Little Fires Everywhere by Celeste Ng

This title is on the review list for the Lakeside Women’s Club this summer, so I decided to check it out.  I’ve been reading it on the porch in the evenings and at the wellness center in the morning.  I’m about 1/3 finished and not sure I’ll go on.  Ng is a good writer, but stories about bio and non-bio mothers and babies, and predictable criticisms of suburban families and their life styles (in this case Shaker Heights, Ohio) are just not comfortable for me.  I’ve read several reviews, from wildly enthusiastic to I-just-didn’t-care. There is a movie in the works since it’s got all the ingredients – teenagers in the 1990s, racial tensions, adoptions, surrogacy, frustrated homemaker, and do-gooder Democrats.

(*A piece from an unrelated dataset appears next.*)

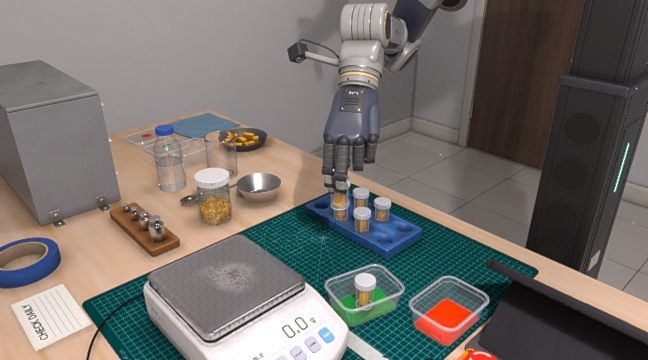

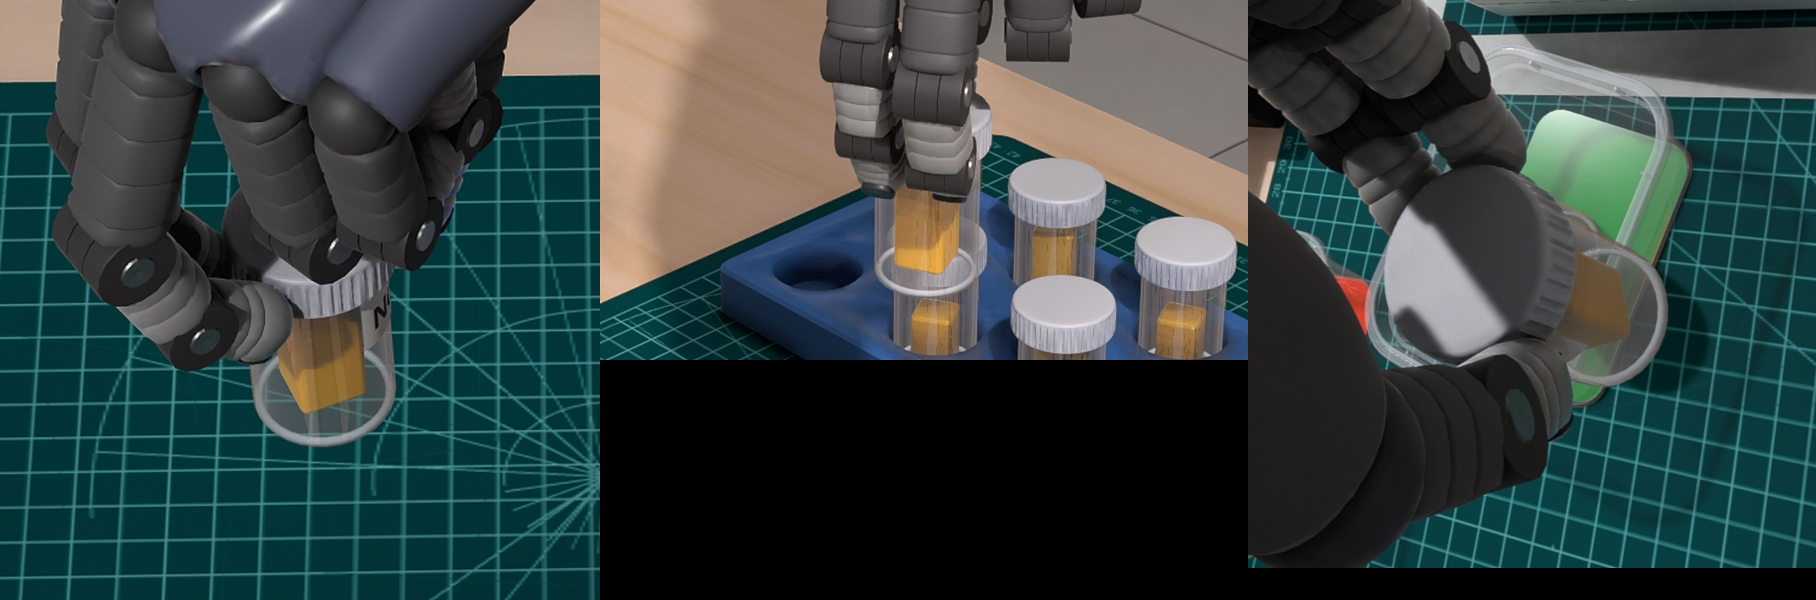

Spoiler:  Ng has a motherhood problem, in addition to her angst and guilt about being wealthy and a successful Asian American. (Wealthy, professional parents, raised in Shaker Heights).  One mother is a surrogate who stole her child and raised her on the run, one mother abandoned her child and kidnaps her back from the adoptive parents, one mother wanted her child but resents all the problems that child represents from  preemie to rebellious teen, one mother had an abortion but used someone else’s name.